La venezolana, una de las 61.769 migrantes que han llegado a Bucaramanga entre octubre del 2018 y mayo de este año, se vio en apuros. No pensó que seguir los pasos de una amiga que le recomendó venir al país le costaría al punto de solo encontrar trabajo vendiendo en esa esquina. En diciembre del año pasado 2018 inició en la calle como vendedora informal.
Antes estuvo varias semanas sin trabajo, empezó nuevamente en una casa multifamiliar en donde pasó los peores días durante su paso por la capital santandereana. “La señora de la casa me trataba horrible; frente a sus hijos y esposo era bien, pero cuando ellos no estaban se desquitaba”, cuenta mientras acomoda la mercancía en el coche que se transformó en una chaza. Duró un mes en ese lugar y prefirió salirse y buscar otro empleo.
Encontró un coche desvestido, solo tubos que, según el vendedor de este, podrían sostener una la mercancía o algo no tan grande, ya que las divisiones de esta maleta de madera eran pequeñas. Al no tener muchas opciones lo compró por 80 mil pesos. Luego le hizo una modificación y lo surtió con dulces, cigarrillos, tinto y con la venta de minutos de celular.

Diocelina Borges de Álvarez asegura que quiere regresar a su país, que su paso por Bucaramanga es por un tema económico. / FOTO MARÍA CAMILA DUQUE ZULUAGA
Ultima caída y la depresión
Cuando sentía que todo estaba mejorando encontró un problema mayor, descubrió que el punto en donde se ubicaba le pertenecía a una mujer santandereana que llevaba años trabajando allí y que solo se había ausentado por un corto tiempo mientras vendía frutas en una carreta. “Eso es sagrado, entre nosotros los de la zona nos cuidamos los puestos y ya todos saben que el puesto del otro no se toca y cuando eso pasa, hay pelea segura”, afirmó Alexander Ramírez, vendedor ambulante de la carrera 15.
Después de un acuerdo entre las dos mujeres, la venezolana pudo continuar con su venta solo con una condición: devolver el punto a su primera ocupante si deja de ejercer como vendedora informal.
Como demostró la segunda caracterización de la población migrante adelantado por el Instituto de Estudios Políticos de la Universidad Autónoma de Bucaramanga (Unab), el 48 % de los venezolanos anhelan regresar a su
país. Esta mujer y su familia no son a excepción. “Todos los días le pido a mi Dios que Venezuela se acomode porque muchos que- remos irnos, porque yo no soy de acá y no puedo moverme, no tengo papeles, no es igual que estar en su tierra”, expresó Borges de Álvarez.

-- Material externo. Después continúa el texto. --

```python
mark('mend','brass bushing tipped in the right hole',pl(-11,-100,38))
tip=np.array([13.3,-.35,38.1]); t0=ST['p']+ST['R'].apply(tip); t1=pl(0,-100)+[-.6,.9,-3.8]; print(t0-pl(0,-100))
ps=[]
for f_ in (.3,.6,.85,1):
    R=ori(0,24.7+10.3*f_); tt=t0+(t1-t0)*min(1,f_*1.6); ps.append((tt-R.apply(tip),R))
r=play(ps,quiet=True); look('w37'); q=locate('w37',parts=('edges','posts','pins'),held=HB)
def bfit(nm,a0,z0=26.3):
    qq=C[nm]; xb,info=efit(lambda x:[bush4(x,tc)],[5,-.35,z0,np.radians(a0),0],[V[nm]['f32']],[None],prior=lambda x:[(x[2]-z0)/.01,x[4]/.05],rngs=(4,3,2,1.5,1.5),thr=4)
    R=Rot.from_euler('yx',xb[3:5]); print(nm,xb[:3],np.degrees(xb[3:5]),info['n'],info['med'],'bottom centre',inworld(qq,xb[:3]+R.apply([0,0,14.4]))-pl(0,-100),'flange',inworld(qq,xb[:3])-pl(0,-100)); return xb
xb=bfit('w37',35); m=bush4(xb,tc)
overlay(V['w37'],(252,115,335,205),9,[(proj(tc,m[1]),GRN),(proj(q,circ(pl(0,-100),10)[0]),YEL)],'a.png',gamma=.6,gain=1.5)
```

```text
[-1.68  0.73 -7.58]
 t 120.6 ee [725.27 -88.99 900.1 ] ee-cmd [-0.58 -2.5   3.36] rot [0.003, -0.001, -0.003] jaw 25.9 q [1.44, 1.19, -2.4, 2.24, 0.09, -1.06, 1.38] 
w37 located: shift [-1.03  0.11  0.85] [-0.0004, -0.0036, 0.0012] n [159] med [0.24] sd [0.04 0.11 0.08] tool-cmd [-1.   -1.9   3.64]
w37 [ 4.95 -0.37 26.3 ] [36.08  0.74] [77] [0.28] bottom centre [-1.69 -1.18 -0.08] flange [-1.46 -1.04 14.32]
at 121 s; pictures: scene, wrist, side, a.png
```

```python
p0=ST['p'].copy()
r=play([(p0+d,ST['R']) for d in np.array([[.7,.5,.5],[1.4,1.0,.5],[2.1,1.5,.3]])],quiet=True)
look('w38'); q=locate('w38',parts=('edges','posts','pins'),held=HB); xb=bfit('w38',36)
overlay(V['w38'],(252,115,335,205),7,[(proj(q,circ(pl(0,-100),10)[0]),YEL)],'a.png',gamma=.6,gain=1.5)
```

Su rostro refleja tristeza al hablar de su situación y comenta que padece depresión. Según el IEP de la Unab, el 75% de los migrantes expresan padecer dicha enfermedad “debido al cambio drástico y de repente de sus vidas”, además, en la mayoría de los casos “pierden bienes, comodidades y familiares, aspectos, determinantes y radicales que provocan enfermedades, y cam- bios a nivel personal”, afirmó la psicóloga Silvia Manrique.
Dentro de las 10 ciudades de Colombia con mayor número de informalidad se encuentra Bucaramanga con un 56,6 %, seguida de Cúcuta, con el porcentaje más alto, 69 %.
Las personas bajo estado de informalidad son más conocidas como “vendedores ambulantes”, individuos que trabajan 12 horas al día para así ganar el sustento de sus familias.
El abogado Gustavo Puentes Prada afirma que hay una ley que ampara y respalda a los prestadores de un servicio, sancionando y siguiendo la respectiva conducta hacia las personas que maltraten o atenten contra la dignidad de sus empleados, “En 2006 surgió la ley 1010 del articulo 2 en Colombia, la cual estipula una sanción hacia el empleador en caso de atentar de manera violenta, ya sea física o verbal a un empleado”.
Los casos de abuso contra los empleados han aumentado considerablemente, en especial con la llegada de los venezolanos al país, las personas se aprovechan de la necesidad para hacer contratos a muy bajo precio y demandar más trabajo del permitido legalmente.